2017-05

スト情報を流さないイタリアのテレビ

イタリア関係でもう一つ.学会場となった小さな町カスティリオンチェッロからフィレンツェに移る予定の日に,国鉄がストを予定していることが判明した.あわててバスなどの代替手段を考えようと,バス停の時刻表を写真に撮って,どれに乗ればいいかホテルの人に聞こうと思った.ところが,乗り換えの接続が悪い,行けないなどと言ってほとんど真剣に取り合ってくれない.

SANY0396w400.jpg国鉄の駅は無人駅で,切符は駅前の売店が売っているので,そこにストがどうなったか聞いてみると,「ラジオが中止とか言っていたような気がする」という,いい加減な応対だ.切符を売る仕事をしているなら,そんな情報はちゃんとつかんでくれよ,と言いたいが,どうやらこれがこちらの標準らしい.

そこで売店で仕入れたこの情報をホテルの受付に持って行くと,「いや,多分ストはあるだろう」と,調べもしないで言う.「じゃあ出発を早めて,列車が動くうちに引き上げるので,今日の宿泊をキャンセルしたい」と言うと,ようやく電話をかけて調べ始め,スト中止が判明した.もう,まったく・・・.

不思議なのは,こんな重要な,特に旅行者にとっては死活的な情報を,テレビが全く報道しないことだ.いったいどうなっているのか・・・.

ホテルや駅前の売店の経験は,たまたま接した人の個性によるものかも知れない.しかし一般にヨーロッパに行くと日本のサービス業がいかに懇切丁寧で行き届いているかということが分かる.でも,だからと言って日本が良くてヨーロッパがダメと言うことも出来ない.つまり,少なくとも働く側の立場からすれば,日本に較べてヨーロッパの方が逆にはるかにいいのだ.みなゆったりと仕事をしているし,接客態度も堂々としている.労働時間もはるかに短いはずだ.「カローシ」という言葉が生まれる国とは大違い.

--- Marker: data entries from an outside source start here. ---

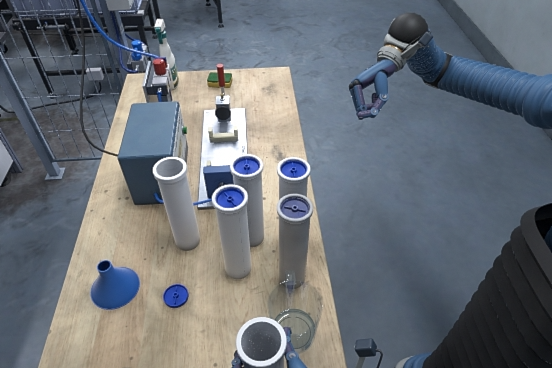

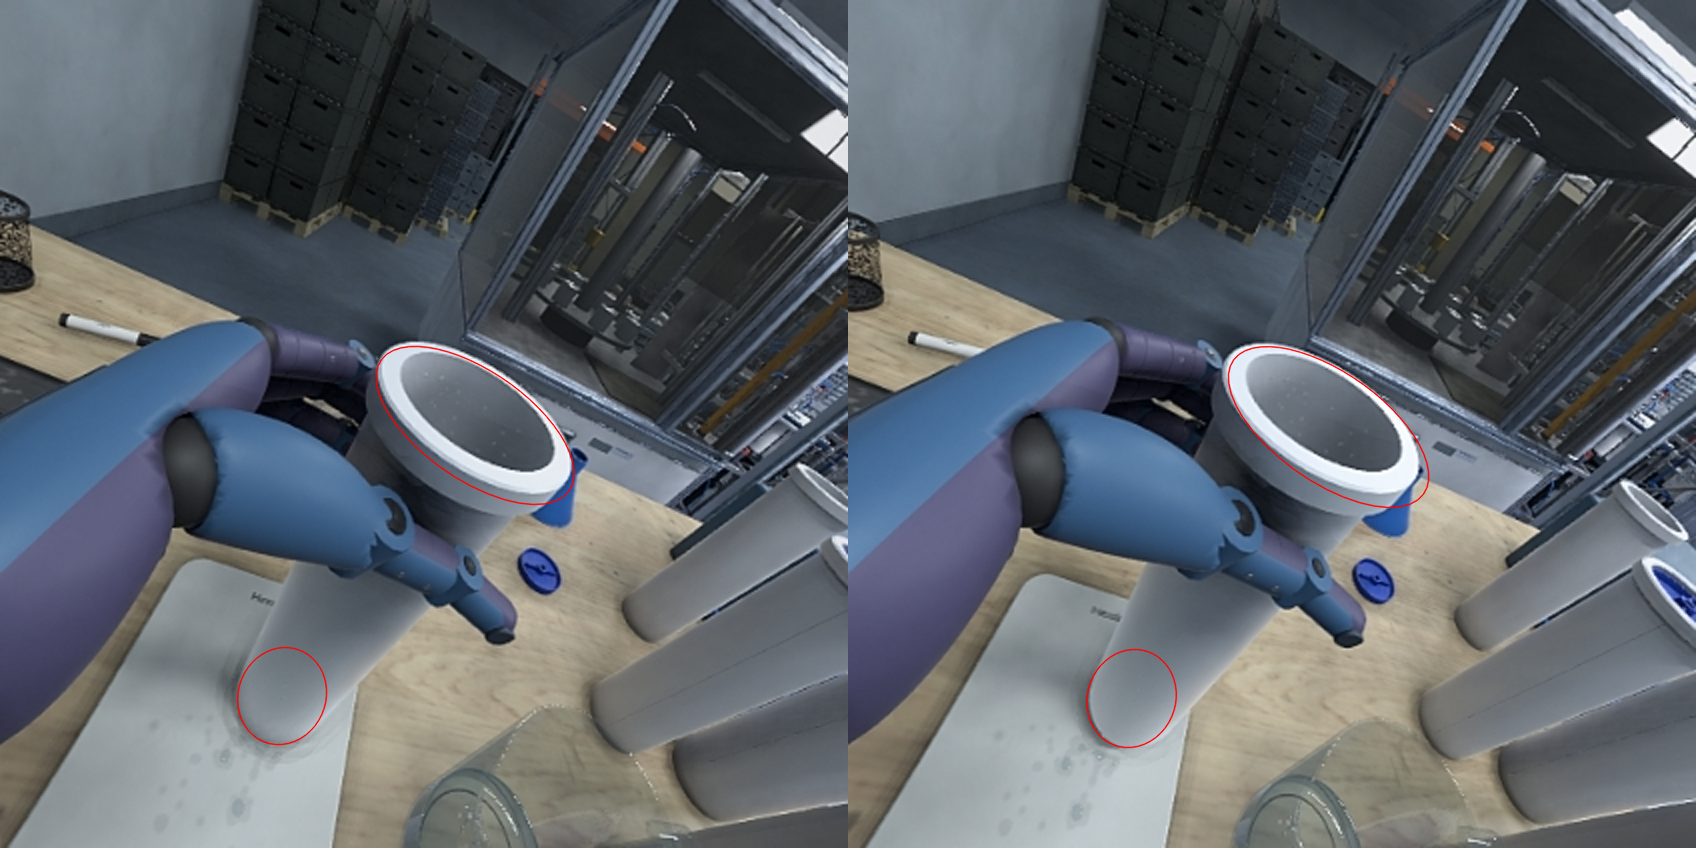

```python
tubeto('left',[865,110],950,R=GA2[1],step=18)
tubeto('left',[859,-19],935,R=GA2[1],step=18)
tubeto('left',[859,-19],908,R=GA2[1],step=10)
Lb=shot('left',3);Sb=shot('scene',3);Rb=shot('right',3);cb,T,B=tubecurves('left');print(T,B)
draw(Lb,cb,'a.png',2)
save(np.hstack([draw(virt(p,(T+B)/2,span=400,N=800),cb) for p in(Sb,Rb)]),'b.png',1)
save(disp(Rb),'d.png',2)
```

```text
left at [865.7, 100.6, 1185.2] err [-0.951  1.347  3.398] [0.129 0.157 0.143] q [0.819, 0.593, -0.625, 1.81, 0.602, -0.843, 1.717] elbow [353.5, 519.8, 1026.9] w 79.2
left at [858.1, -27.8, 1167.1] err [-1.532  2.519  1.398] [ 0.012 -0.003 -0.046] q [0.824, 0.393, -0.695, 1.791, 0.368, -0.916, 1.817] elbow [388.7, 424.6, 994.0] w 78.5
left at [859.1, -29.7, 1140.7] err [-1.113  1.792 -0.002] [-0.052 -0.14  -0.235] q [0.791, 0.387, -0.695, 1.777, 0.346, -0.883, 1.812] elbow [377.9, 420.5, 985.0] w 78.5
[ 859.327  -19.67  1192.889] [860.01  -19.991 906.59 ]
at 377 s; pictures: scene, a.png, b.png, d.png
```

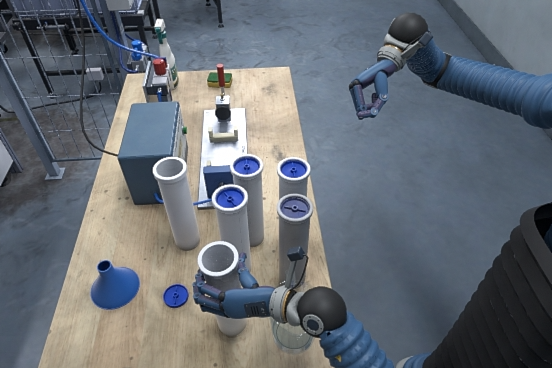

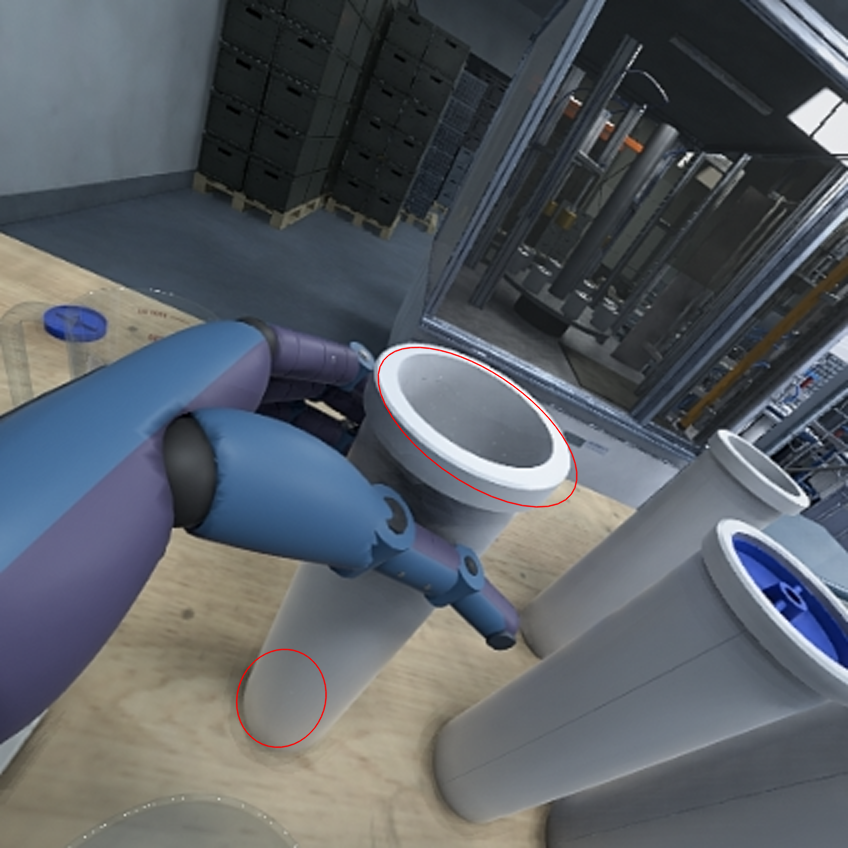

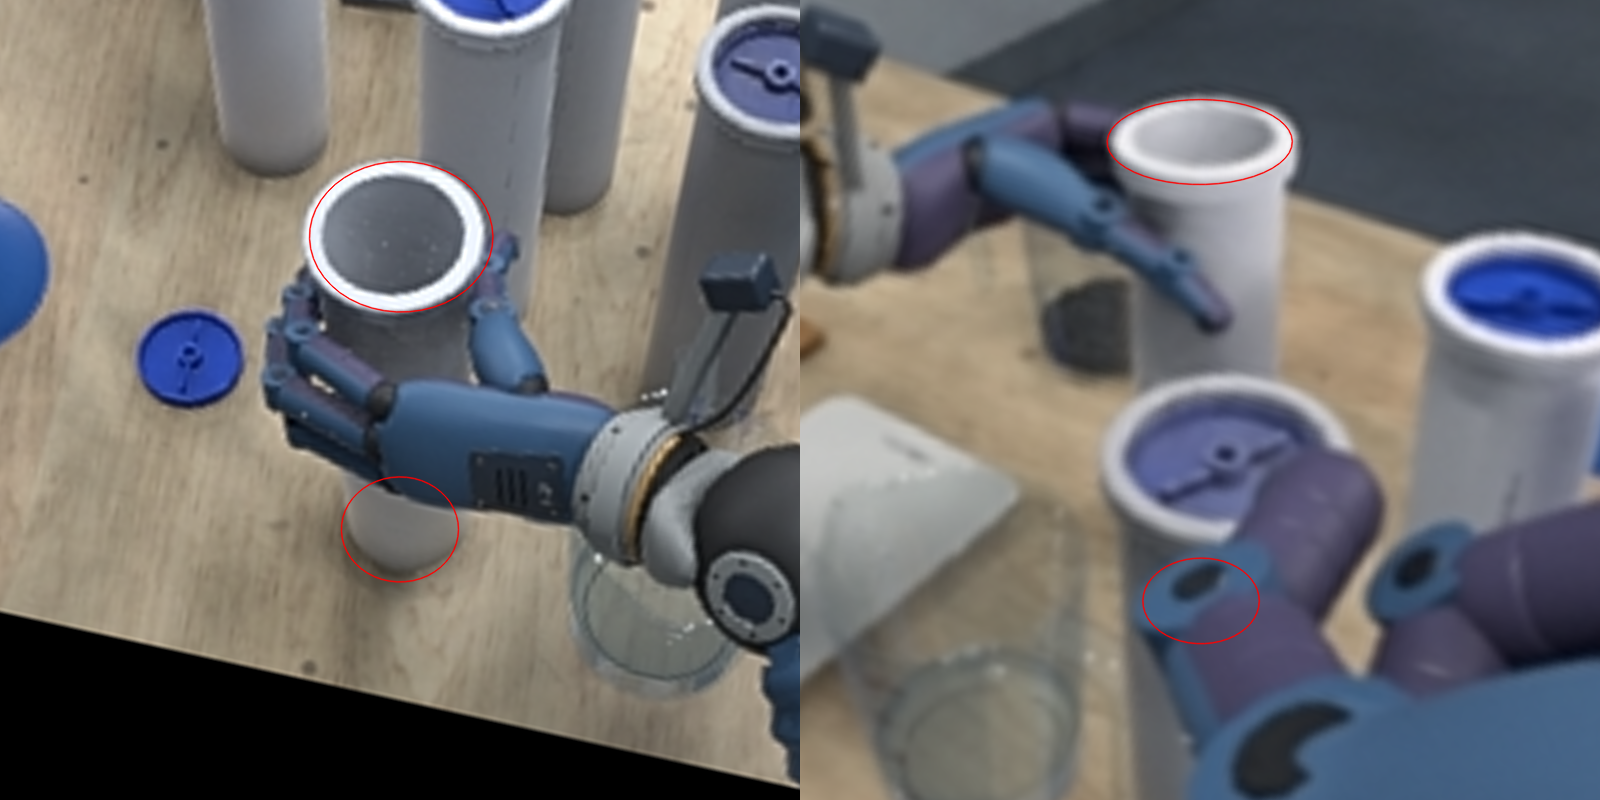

どうしてこのような違いが出来るのか考えてみると,この国日本では,個々人の消費者,サービスの受け手としての側面ばかりが強調され,生産者,労働者としての側面が軽視されていることに大きな原因があるのではないだろうか.働かなくても不自由なく暮らしていける人は別として,ほとんどだれでも働かなければならず,したがってこの二つの面を持っているのだが,なぜか前者ばかり強調され,後者はほとんど無視される.消費者の立場に立てば,店はいつでも開いていた方がいいし,窓口の行列は短いほどいい.しかし,それを実現するには,労働者は長時間,忙しく働かなければならない.

この二つの側面が切り離されてしまって,両方とも「自分のこと」なのだということを,なぜか忘れるようにし向けられているのではないか.要は,この二つの間のバランスこそ重要なのだ.